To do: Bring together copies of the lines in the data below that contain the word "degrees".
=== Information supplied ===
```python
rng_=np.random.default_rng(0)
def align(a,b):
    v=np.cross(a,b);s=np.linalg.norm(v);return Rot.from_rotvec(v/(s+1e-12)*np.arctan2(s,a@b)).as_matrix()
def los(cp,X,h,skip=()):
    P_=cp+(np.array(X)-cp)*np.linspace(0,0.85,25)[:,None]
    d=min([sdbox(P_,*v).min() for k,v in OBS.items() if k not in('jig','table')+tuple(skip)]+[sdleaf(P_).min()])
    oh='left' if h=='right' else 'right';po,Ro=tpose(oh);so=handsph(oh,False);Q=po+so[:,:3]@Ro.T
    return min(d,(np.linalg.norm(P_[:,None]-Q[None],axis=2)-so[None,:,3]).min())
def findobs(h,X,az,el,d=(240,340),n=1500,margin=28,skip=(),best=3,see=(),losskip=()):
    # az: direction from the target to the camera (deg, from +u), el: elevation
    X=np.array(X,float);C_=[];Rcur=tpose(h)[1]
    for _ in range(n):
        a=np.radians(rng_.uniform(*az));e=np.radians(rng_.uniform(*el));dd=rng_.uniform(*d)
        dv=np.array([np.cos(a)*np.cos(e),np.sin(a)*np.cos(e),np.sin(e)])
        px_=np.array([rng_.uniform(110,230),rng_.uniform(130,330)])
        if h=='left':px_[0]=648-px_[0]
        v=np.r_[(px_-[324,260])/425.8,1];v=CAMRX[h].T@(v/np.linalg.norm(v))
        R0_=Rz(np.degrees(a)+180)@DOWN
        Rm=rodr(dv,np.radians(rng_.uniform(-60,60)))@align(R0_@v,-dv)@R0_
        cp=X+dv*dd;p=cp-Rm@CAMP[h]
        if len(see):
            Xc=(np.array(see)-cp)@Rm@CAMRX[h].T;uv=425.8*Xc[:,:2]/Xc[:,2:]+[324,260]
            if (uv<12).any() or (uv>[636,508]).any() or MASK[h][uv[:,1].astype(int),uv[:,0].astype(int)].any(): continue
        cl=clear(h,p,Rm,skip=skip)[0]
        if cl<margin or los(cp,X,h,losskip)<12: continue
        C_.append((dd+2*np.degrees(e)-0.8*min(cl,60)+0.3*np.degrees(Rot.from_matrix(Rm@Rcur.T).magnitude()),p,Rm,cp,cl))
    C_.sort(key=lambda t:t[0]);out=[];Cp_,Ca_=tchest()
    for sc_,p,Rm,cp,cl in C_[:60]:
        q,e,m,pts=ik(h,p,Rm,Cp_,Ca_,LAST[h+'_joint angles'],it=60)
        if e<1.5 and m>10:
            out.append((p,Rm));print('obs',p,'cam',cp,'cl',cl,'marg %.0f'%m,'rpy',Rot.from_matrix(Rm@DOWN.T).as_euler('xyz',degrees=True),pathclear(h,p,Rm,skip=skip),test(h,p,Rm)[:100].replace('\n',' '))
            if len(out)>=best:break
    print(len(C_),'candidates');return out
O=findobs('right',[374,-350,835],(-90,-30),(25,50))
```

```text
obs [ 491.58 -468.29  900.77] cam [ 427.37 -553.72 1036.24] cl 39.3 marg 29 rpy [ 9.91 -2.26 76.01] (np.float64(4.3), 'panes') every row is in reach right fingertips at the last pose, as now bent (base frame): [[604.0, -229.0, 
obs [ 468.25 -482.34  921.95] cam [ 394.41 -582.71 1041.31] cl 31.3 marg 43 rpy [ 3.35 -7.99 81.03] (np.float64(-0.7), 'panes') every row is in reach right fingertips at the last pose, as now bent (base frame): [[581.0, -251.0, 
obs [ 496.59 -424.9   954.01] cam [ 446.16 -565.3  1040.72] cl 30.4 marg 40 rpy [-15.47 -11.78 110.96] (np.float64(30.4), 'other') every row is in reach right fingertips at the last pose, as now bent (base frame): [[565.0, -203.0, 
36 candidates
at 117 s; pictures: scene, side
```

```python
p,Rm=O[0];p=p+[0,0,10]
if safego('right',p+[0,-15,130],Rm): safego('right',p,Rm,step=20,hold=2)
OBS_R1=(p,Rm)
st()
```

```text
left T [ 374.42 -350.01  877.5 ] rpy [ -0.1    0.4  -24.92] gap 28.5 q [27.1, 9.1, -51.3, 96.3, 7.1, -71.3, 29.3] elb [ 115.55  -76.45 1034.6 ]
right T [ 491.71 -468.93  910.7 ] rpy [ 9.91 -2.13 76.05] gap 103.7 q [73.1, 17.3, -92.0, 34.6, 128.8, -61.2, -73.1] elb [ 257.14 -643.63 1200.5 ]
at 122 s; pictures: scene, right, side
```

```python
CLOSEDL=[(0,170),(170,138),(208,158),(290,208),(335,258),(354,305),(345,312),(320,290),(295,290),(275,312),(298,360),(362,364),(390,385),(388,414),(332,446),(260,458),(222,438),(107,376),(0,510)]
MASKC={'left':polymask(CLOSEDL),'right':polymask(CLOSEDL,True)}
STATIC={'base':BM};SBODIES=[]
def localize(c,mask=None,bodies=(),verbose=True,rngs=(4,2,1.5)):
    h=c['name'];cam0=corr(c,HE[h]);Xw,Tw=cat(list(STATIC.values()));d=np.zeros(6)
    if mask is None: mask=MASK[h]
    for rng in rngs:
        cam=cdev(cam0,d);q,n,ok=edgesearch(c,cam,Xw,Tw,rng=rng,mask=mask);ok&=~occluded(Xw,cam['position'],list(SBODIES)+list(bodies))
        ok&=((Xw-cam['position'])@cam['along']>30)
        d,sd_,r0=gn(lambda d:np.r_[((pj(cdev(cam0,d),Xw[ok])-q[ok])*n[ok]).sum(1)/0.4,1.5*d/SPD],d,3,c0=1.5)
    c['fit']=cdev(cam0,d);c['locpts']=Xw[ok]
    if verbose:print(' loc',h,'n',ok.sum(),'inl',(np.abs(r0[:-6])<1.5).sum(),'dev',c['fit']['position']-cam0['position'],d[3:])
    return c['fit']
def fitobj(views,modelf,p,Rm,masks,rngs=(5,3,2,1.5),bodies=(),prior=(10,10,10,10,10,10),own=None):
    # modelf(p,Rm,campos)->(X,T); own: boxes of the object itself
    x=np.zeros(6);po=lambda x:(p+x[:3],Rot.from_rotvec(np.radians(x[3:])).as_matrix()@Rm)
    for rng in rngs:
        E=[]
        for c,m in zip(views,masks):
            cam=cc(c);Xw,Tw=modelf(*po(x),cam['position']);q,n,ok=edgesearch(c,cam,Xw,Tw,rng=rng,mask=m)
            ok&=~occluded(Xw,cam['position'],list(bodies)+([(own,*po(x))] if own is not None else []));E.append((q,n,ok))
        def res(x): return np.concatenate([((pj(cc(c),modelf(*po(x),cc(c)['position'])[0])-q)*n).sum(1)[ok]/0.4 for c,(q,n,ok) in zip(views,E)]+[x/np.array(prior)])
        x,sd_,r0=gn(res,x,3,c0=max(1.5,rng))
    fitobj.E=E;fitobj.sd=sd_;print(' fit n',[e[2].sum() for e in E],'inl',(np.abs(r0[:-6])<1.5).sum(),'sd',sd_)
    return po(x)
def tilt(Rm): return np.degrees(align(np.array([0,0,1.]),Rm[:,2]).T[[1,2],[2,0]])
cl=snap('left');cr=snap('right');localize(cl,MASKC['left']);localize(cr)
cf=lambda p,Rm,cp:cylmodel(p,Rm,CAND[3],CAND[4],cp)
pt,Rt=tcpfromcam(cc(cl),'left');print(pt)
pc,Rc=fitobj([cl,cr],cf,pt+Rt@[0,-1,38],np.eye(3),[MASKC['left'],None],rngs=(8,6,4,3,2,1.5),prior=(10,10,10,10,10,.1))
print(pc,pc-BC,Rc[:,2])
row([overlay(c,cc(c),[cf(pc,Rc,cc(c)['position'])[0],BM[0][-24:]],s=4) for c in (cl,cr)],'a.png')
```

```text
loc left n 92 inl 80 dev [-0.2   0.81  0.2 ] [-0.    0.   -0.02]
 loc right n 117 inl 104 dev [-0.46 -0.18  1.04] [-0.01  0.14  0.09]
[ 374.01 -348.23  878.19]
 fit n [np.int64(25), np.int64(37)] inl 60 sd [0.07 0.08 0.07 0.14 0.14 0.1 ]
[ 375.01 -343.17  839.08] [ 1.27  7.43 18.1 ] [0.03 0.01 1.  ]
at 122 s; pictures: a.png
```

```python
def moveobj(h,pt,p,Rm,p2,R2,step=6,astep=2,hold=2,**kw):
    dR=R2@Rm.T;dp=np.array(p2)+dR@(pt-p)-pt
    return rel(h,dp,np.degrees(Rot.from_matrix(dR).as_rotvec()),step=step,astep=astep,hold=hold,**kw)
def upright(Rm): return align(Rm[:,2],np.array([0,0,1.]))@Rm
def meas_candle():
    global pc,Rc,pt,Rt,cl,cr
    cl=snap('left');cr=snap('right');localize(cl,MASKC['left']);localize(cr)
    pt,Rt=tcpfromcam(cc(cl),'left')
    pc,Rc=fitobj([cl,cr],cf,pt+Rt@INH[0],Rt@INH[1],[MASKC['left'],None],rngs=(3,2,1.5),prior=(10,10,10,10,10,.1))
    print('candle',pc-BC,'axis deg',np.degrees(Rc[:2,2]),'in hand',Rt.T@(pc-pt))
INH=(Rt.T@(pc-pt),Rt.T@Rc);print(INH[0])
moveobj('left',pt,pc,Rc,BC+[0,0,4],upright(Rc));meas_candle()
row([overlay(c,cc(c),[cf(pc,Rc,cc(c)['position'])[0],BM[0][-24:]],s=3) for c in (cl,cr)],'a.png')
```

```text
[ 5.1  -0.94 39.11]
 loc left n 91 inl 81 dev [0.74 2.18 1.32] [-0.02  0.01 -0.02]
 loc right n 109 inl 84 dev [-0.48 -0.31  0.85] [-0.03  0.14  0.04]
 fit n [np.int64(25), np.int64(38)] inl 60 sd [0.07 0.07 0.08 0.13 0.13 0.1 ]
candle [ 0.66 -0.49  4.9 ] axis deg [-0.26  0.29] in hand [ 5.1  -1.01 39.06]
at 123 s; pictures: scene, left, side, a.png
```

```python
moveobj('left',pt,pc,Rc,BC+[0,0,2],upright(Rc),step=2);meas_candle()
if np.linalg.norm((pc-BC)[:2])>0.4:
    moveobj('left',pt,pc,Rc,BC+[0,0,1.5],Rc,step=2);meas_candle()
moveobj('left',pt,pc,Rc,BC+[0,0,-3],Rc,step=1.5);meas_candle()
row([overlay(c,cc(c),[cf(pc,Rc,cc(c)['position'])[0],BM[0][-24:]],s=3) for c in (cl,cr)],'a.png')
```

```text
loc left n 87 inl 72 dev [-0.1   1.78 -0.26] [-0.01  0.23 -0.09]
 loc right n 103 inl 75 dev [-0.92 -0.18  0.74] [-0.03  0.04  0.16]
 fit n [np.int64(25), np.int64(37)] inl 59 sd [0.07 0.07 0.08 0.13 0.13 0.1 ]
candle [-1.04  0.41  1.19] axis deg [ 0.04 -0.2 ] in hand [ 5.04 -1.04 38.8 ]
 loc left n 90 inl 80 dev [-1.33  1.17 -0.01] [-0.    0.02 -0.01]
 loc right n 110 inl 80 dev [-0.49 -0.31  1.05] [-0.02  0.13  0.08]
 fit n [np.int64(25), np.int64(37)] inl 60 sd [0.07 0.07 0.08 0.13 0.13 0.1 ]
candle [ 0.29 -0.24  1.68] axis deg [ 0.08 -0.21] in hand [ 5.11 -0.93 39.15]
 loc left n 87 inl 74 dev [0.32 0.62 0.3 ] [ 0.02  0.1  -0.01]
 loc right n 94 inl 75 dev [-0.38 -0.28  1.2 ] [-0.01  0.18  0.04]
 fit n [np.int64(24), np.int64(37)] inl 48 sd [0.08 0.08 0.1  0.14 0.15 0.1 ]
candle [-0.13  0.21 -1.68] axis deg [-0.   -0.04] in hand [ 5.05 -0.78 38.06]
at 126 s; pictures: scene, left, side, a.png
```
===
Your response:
        R0_=Rz(np.degrees(a)+180)@DOWN
        C_.append((dd+2*np.degrees(e)-0.8*min(cl,60)+0.3*np.degrees(Rot.from_matrix(Rm@Rcur.T).magnitude()),p,Rm,cp,cl))
            out.append((p,Rm));print('obs',p,'cam',cp,'cl',cl,'marg %.0f'%m,'rpy',Rot.from_matrix(Rm@DOWN.T).as_euler('xyz',degrees=True),pathclear(h,p,Rm,skip=skip),test(h,p,Rm)[:100].replace('\n',' '))
def tilt(Rm): return np.degrees(align(np.array([0,0,1.]),Rm[:,2]).T[[1,2],[2,0]])
    return rel(h,dp,np.degrees(Rot.from_matrix(dR).as_rotvec()),step=step,astep=astep,hold=hold,**kw)
    print('candle',pc-BC,'axis deg',np.degrees(Rc[:2,2]),'in hand',Rt.T@(pc-pt))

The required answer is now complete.